Lepidobero

Scientific classification
- Kingdom: Animalia
- Phylum: Chordata
- Class: Actinopterygii
- Order: Perciformes
- Suborder: Cottoidei
- Superfamily: Cottoidea
- Family: Psychrolutidae
- Genus: Lepidobero K. J. Qin & X. B. Jin, 1992
- Species: L. sinensis
- Binomial name: Lepidobero sinensis K. J. Qin & X. B. Jin, 1992

= Lepidobero =

- Authority: K. J. Qin & X. B. Jin, 1992
- Parent authority: K. J. Qin & X. B. Jin, 1992

Genus of fish

Lepidobero is a monospecific genus of freshwater ray-finned fish belonging to the family Cottidae, the typical sculpins. Its only species is Lepidobero sinensis which is endemic to China.

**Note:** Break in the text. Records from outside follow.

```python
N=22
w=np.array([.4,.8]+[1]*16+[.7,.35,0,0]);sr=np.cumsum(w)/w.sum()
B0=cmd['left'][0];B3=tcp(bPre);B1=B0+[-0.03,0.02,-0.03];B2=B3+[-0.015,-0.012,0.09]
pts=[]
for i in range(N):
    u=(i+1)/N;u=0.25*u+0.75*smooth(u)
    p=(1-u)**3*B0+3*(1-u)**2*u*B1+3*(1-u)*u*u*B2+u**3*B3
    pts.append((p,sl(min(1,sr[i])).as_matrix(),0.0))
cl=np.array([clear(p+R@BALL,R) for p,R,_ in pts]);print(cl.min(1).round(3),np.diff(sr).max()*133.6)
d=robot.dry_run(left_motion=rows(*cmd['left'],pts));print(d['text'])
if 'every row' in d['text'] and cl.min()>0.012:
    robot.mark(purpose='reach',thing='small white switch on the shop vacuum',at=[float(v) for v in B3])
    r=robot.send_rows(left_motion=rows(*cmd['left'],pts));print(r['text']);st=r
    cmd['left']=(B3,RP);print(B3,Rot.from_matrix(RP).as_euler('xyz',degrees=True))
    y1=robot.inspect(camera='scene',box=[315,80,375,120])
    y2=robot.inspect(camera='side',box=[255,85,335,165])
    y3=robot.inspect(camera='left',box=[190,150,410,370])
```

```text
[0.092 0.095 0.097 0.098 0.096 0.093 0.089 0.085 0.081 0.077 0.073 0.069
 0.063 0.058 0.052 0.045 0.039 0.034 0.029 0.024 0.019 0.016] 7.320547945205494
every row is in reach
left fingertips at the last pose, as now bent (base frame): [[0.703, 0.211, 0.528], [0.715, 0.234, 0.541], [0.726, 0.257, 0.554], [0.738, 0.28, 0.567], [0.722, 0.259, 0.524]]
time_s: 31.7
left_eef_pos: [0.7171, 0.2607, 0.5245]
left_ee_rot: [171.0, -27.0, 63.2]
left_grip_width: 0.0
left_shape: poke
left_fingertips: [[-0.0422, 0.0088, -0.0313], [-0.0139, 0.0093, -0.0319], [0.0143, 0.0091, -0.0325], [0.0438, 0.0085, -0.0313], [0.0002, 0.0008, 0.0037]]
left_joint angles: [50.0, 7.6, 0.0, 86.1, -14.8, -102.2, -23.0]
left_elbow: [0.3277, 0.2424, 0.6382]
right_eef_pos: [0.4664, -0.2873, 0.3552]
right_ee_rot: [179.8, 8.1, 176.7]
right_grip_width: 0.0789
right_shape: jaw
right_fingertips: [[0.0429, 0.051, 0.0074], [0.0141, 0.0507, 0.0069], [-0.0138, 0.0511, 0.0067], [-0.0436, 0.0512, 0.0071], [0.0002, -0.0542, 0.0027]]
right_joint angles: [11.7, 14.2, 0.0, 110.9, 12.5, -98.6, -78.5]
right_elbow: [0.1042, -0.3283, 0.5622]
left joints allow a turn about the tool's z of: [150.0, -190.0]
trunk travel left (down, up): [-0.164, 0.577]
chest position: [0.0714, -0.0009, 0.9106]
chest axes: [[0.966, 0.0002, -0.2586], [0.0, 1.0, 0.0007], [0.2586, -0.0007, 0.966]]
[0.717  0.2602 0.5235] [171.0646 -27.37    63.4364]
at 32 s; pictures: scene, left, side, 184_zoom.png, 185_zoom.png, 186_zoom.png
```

Lepidobero was first proposed as a genus in 1992 by the Chinese biologists in Qin Ke-Jing and Jin Xin-Bo when they described its only species Lepidobero sinensis with its type locality given as Hei-Shi-Jiao, Dalian in Liaoning. This taxon is placed in the family Cottidae by some authorities, while others place it in the subfamily Psychrolutinae of the family Psychrolutidae.